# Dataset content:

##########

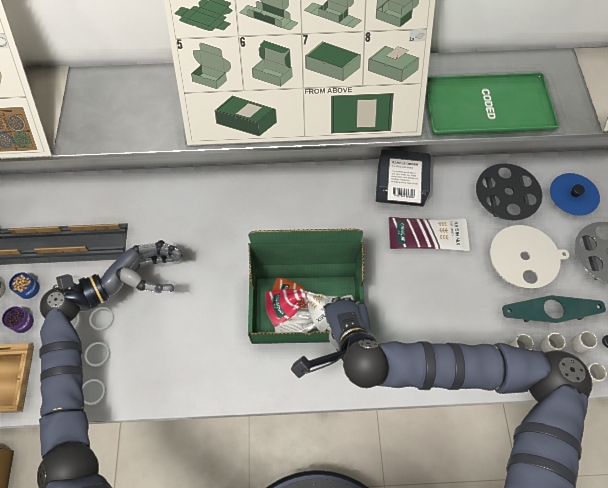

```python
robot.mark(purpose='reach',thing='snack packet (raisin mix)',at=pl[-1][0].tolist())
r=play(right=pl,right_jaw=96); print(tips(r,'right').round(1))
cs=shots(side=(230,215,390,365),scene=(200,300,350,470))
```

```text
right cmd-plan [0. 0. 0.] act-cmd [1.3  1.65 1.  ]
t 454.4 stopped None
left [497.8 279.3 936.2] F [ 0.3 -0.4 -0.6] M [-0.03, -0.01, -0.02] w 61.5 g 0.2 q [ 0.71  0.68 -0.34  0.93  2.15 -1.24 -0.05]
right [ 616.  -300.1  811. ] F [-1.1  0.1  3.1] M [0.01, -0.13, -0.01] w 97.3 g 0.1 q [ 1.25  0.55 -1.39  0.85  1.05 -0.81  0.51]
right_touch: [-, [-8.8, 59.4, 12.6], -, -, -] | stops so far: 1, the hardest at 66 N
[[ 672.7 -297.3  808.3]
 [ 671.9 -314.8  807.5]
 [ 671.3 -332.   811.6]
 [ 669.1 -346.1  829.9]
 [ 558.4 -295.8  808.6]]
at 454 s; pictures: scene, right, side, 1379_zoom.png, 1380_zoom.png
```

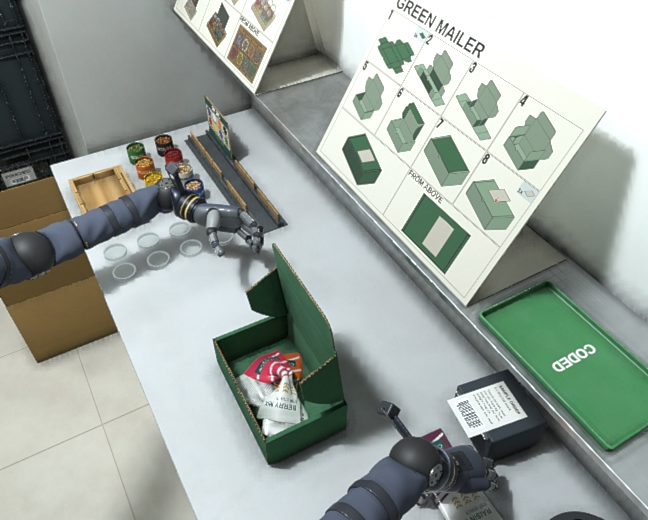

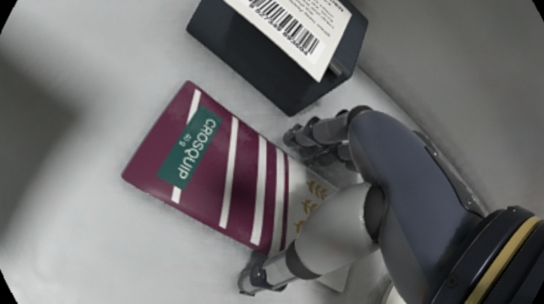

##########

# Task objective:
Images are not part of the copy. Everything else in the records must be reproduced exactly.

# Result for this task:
```python
robot.mark(purpose='reach',thing='snack packet (raisin mix)',at=pl[-1][0].tolist())
r=play(right=pl,right_jaw=96); print(tips(r,'right').round(1))
cs=shots(side=(230,215,390,365),scene=(200,300,350,470))
```

```text
right cmd-plan [0. 0. 0.] act-cmd [1.3  1.65 1.  ]
t 454.4 stopped None
left [497.8 279.3 936.2] F [ 0.3 -0.4 -0.6] M [-0.03, -0.01, -0.02] w 61.5 g 0.2 q [ 0.71  0.68 -0.34  0.93  2.15 -1.24 -0.05]
right [ 616.  -300.1  811. ] F [-1.1  0.1  3.1] M [0.01, -0.13, -0.01] w 97.3 g 0.1 q [ 1.25  0.55 -1.39  0.85  1.05 -0.81  0.51]
right_touch: [-, [-8.8, 59.4, 12.6], -, -, -] | stops so far: 1, the hardest at 66 N
[[ 672.7 -297.3  808.3]
 [ 671.9 -314.8  807.5]
 [ 671.3 -332.   811.6]
 [ 669.1 -346.1  829.9]
 [ 558.4 -295.8  808.6]]
at 454 s; pictures: scene, right, side, 1379_zoom.png, 1380_zoom.png
```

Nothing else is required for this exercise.